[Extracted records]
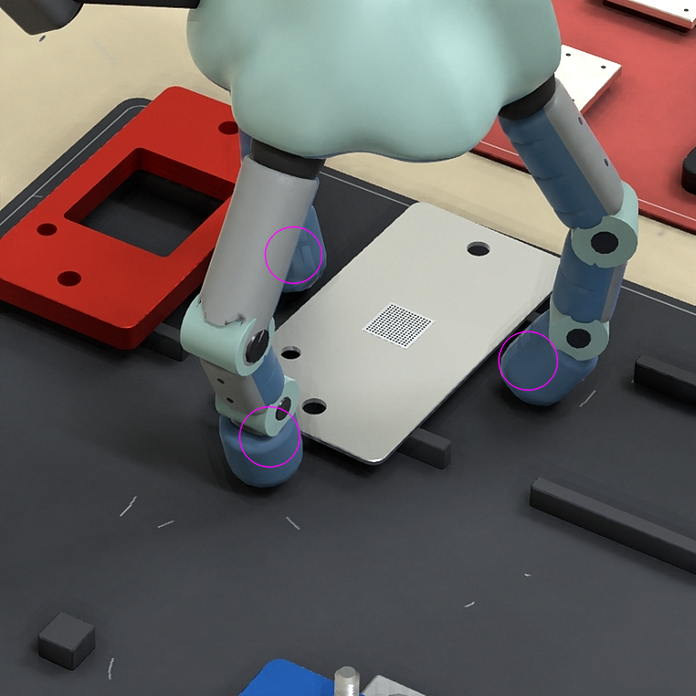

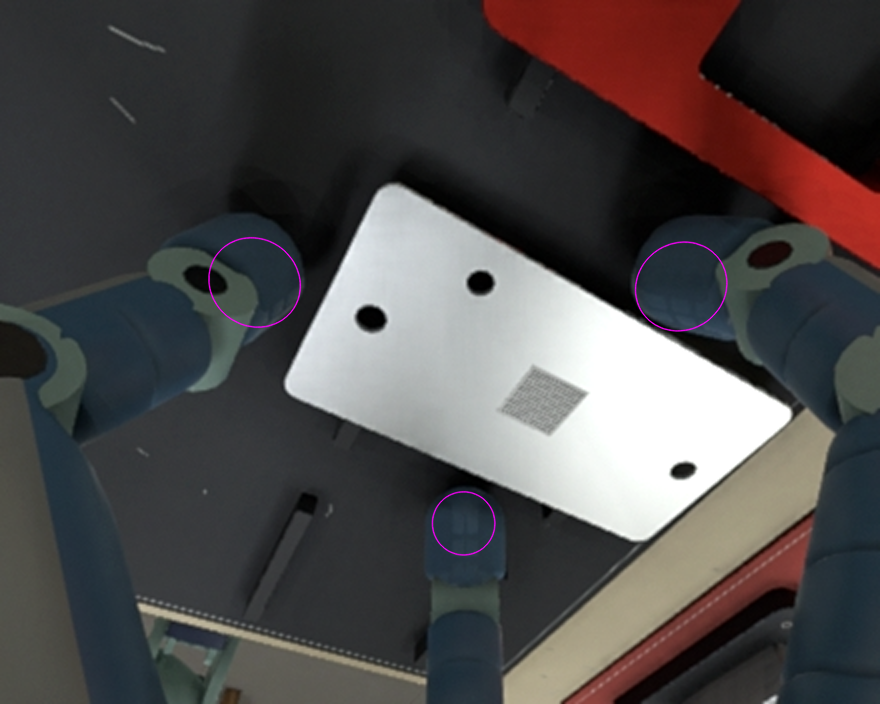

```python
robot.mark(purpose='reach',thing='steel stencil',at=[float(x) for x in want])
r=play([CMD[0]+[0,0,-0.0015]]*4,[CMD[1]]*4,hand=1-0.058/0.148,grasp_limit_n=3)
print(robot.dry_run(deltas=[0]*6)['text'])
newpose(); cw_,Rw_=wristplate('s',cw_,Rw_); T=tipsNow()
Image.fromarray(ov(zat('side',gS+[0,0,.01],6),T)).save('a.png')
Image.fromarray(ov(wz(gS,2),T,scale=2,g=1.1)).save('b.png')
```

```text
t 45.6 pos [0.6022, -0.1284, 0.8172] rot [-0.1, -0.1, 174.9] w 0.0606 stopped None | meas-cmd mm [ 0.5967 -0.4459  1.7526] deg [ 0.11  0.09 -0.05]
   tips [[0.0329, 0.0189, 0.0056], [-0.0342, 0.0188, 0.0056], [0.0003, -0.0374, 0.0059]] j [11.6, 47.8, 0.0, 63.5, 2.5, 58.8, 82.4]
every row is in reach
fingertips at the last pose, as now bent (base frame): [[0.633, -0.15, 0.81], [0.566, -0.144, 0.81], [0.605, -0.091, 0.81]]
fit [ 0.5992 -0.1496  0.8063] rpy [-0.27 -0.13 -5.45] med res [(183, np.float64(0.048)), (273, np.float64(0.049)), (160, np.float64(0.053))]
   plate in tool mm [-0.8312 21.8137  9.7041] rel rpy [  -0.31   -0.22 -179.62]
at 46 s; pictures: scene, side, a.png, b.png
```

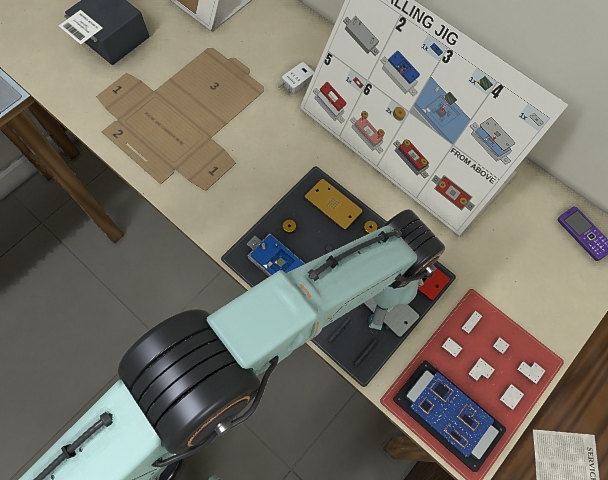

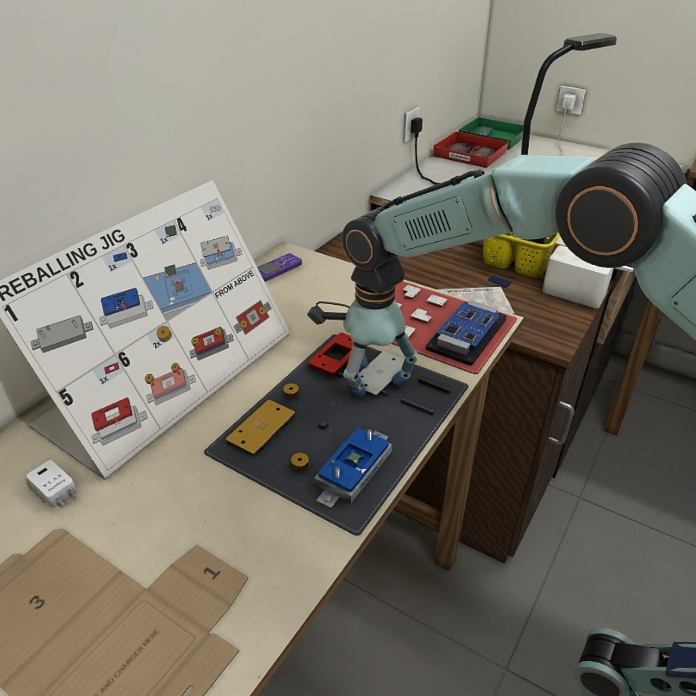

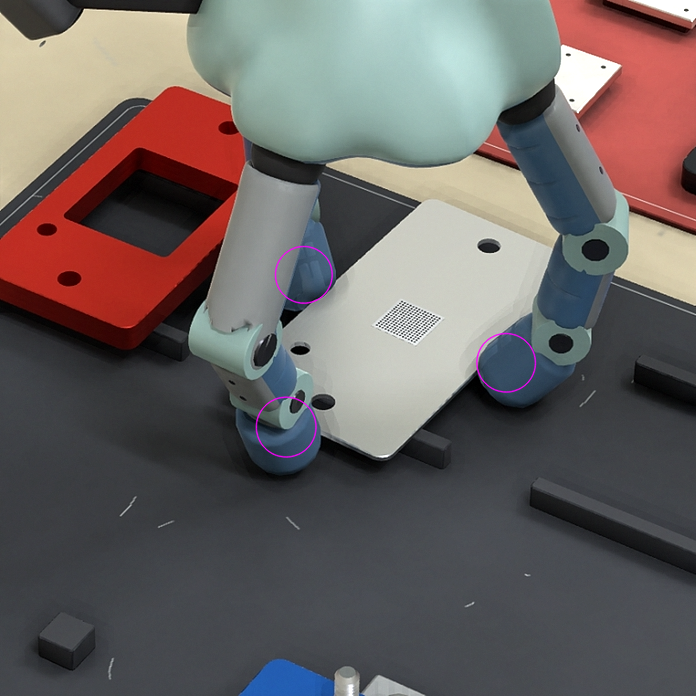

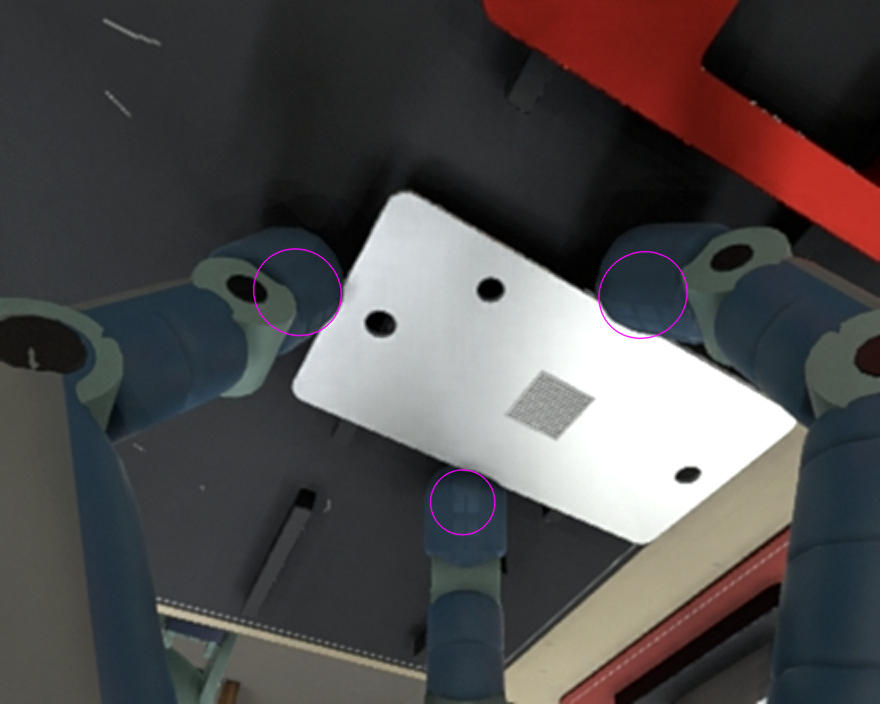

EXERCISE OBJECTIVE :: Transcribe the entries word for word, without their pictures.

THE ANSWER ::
```python
robot.mark(purpose='reach',thing='steel stencil',at=[float(x) for x in want])
r=play([CMD[0]+[0,0,-0.0015]]*4,[CMD[1]]*4,hand=1-0.058/0.148,grasp_limit_n=3)
print(robot.dry_run(deltas=[0]*6)['text'])
newpose(); cw_,Rw_=wristplate('s',cw_,Rw_); T=tipsNow()
Image.fromarray(ov(zat('side',gS+[0,0,.01],6),T)).save('a.png')
Image.fromarray(ov(wz(gS,2),T,scale=2,g=1.1)).save('b.png')
```

```text
t 45.6 pos [0.6022, -0.1284, 0.8172] rot [-0.1, -0.1, 174.9] w 0.0606 stopped None | meas-cmd mm [ 0.5967 -0.4459  1.7526] deg [ 0.11  0.09 -0.05]
   tips [[0.0329, 0.0189, 0.0056], [-0.0342, 0.0188, 0.0056], [0.0003, -0.0374, 0.0059]] j [11.6, 47.8, 0.0, 63.5, 2.5, 58.8, 82.4]
every row is in reach
fingertips at the last pose, as now bent (base frame): [[0.633, -0.15, 0.81], [0.566, -0.144, 0.81], [0.605, -0.091, 0.81]]
fit [ 0.5992 -0.1496  0.8063] rpy [-0.27 -0.13 -5.45] med res [(183, np.float64(0.048)), (273, np.float64(0.049)), (160, np.float64(0.053))]
   plate in tool mm [-0.8312 21.8137  9.7041] rel rpy [  -0.31   -0.22 -179.62]
at 46 s; pictures: scene, side, a.png, b.png
```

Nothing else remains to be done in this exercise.